Sources say Donald Trump’s decision to back out of the pace car honor is more a result of more than 18,000 fans liking a Bump Trump page on Facebook. One Indy fan, Michael Wallack, set up the page April 8 because he feels Donald Trump is not a real fan. Wallack became more upset when Trump started in on the Birther spectacle in reference to President Barack Obama.
Michael Wallack explains in a report by the Huffington Post:
“To me, when they first named Donald Trump, it just felt wrong. He has no relationship to the track, to the race, to racing, to Indianapolis, and I think I would have been bothered anytime with something like that. But to do that on the 100th anniversary, it made no sense.
“Then when he started going off on the birther stuff, that prompted me to do more and that’s when I started the page.”

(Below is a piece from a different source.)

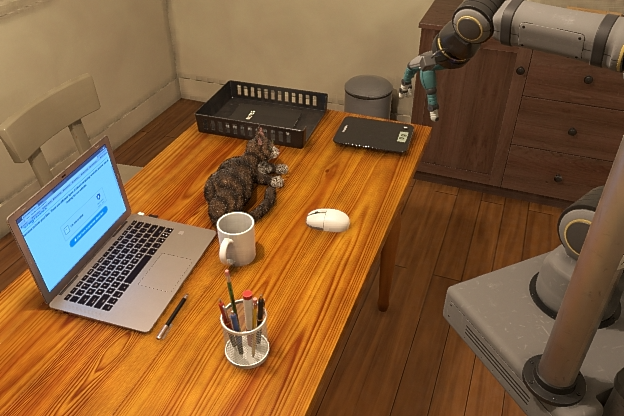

One blogger, Kent Sterling, even suggests that officials at the Indianapolis Motor Speedway (IMS) actually got cold feet over the mounting opposition and asked Donald Trump to back out. The Indianapolis Star reports from May 4, 2011, that they were considering the backlash of the Facebook page as well as from a group of Baptist ministers who protested Trump’s involvement, calling the celebrity out for his “petulant, poisonous and racist remarks.”
However, Michael Cohen, an executive vice president and special counsel to Donald Trump, told the Indianapolis Star on May 5, 2011, that Trump “doesn’t have a racist bone in his body.” Nevertheless, Cohen did remark that the Facebook page set up by Wallack seems to be a collection of Barack Obama supporters. An aide to Trump also had said earlier in the day that Trump wouldn’t give up the post. Mixed messages?
Michael Cohen told the Indianapolis Star on May 5:
“They have 11,000 followers, right? There are over 300,000 people coming to the Indy 500,” Cohen said. “That sounds like a very small number of people who are probably not even Indy 500 fans.”
Michael Wallack, 45, the man who set up the Facebook page on April 8, disagrees. He says he’s missed just two Indy 500 races since 1972. That sounds like a die-hard fan if ever there was one. Despite some confusion about who did what, when, and where, one thing seems certain: Donald, you’re fired!